“United runs a very tight ship,” said Brad Ellis, senior director at Fitch Ratings. “They report first, and it's always a bellwether, so it doesn't really impend positive outcomes for the other players.”
Wall Street reacted accordingly, and every publicly traded health insurance company got hit when the markets opened Thursday. UnitedHealth Group suffered its greatest drop in a quarter-century as its share price fell 22.4% to $454.11 by the time trading ended.
Humana, Aetna parent company CVS Health, Elevance Health, Molina Healthcare, Centene, Alignment Healthcare and Oscar Health also closed the day down, but their stocks rebounded from deeper losses earlier in the day. Cigna, which exited the Medicare Advantage market by selling its assets to Health Care Service Corp. last month, saw its shares close up 0.2% to $330.13.
That market activity may reflect differing views among financial analysts on whether UnitedHealth Group being caught off-guard about Medicare Advantage costs that have been persistently high for two years is a UnitedHealth Group problem or a Medicare Advantage problem.
Elevated Medicare Advantage spending isn't unique to UnitedHealthcare but its missed guidance may be an outlier event. Elevance Health attempted to ease investors' nerves after UnitedHealth Group’s report by announcing Thursday it will beat its earnings guidance for the first quarter even amid high Medicare Advantage costs.
“If Elevance's view of the world is correct, perhaps this is just the 'winner's curse' being amplified at UnitedHealth because of its additional risk-related business in Optum Health,” Julie Utterback, senior equity analyst for Morningstar, wrote in an email.

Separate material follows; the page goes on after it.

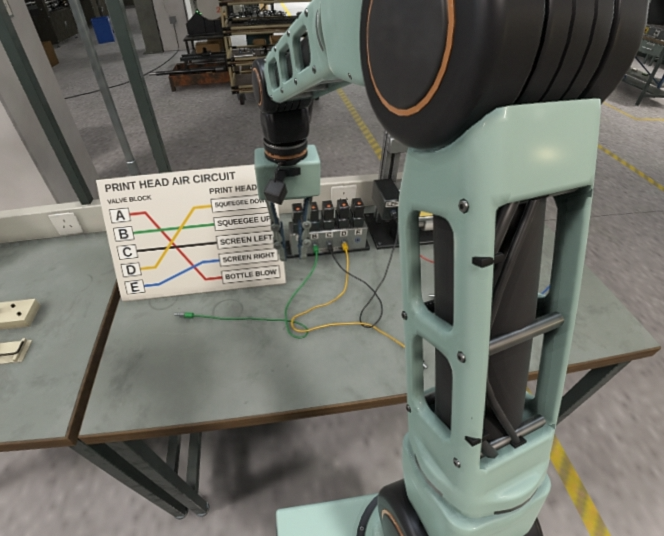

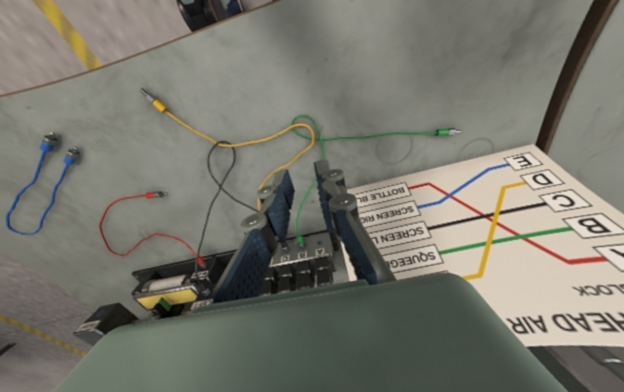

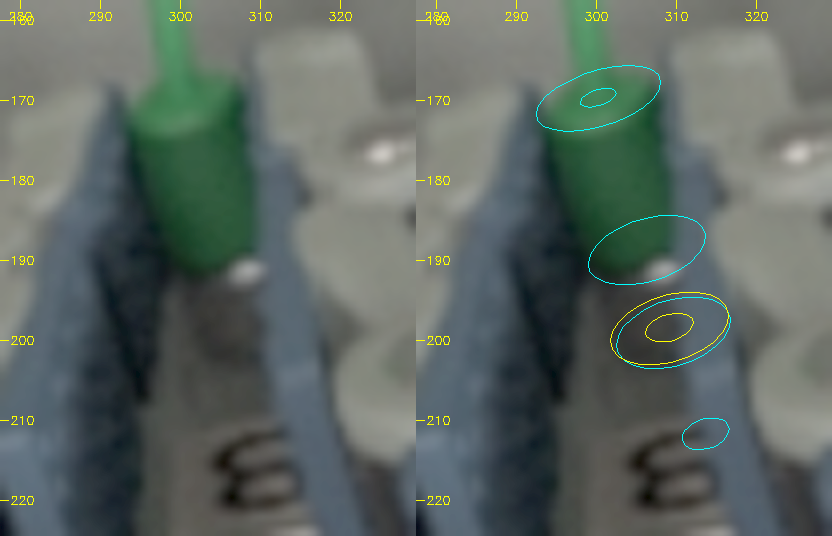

Rival carriers are due to report their first-quarter results in the coming weeks and Wall Street is watching closely for signs that insurers such as Aetna and Humana are on the right track. “We're not out of the woods until we see CVS and Humana numbers,” said John Ransom, managing director at Raymond James.
UnitedHealthcare Medicare Advantage utilization grew twice as fast in the first quarter as it did in 2024, and company executives expect that trend to continue into next year. UnitedHealth Group CEO Andrew Witty described these results as “unusual and unacceptable” during a call with investor analysts Thursday.
The company cited elevated costs among new Optum Health patients, Optum Health CEO Dr. Amar Desai said during the call. “Our patient profile post-[annual enrollment period] included many new to Medicare, as well as new to Optum Health, who were meaningfully less engaged by their prior health plans and providers,” Desai said.
Through Optum, UnitedHealth Group is the largest employer of physicians in the U.S. That made the subsidiary vulnerable to actions other Medicare Advantage carriers took, such as fleeing unprofitable geographic areas.
“No one has the same level of exposure to the physician risk-sharing business,” said Whit Mayo, senior managing director at Leerink Partners. “What we're seeing is the consequence of what happens when you have a historic level of insurers exiting markets,” he said.
UnitedHealth Group also called out unique cost issues afflicting its group Medicare Advantage business. “We're seeing a significant and disproportionate increase in utilization, largely within our public sector group retiree business,” UnitedHealthcare CEO Tim Noel said on the call. “We've really never seen this dynamic before in the group MA business.”
Medicare Advantage payment cuts in 2024 and 2025 spurred UnitedHealth Group to raise premiums this year, and some UnitedHealthcare group Medicare Advantage premiums rose from $50 to $200, Noel said. The company believes this price hike motivated members to use their insurance, he said.
UnitedHealth Group operates the largest group Medicare Advantage business with 32% market share, followed by Aetna with 23%, Humana with 10% and Elevance Health with 6.3%, according to an analysis of Centers for Medicare and Medicaid Services data by the investment bank Stephens.
Despite the earnings miss, UnitedHealth Group is still in a favorable financial position, Utterback wrote in a research note Thursday. “UnitedHealth remains the strongest managed care organization we cover with significant margin for executional error like we are currently seeing,” she wrote.
UnitedHealth Group reported net earnings of $6.5 billion, compared with a net loss of $1.2 billion a year before, and revenue rose 9.8% to $109.6 billion. The company counted 50.1 million members, up 1.9% from a year ago.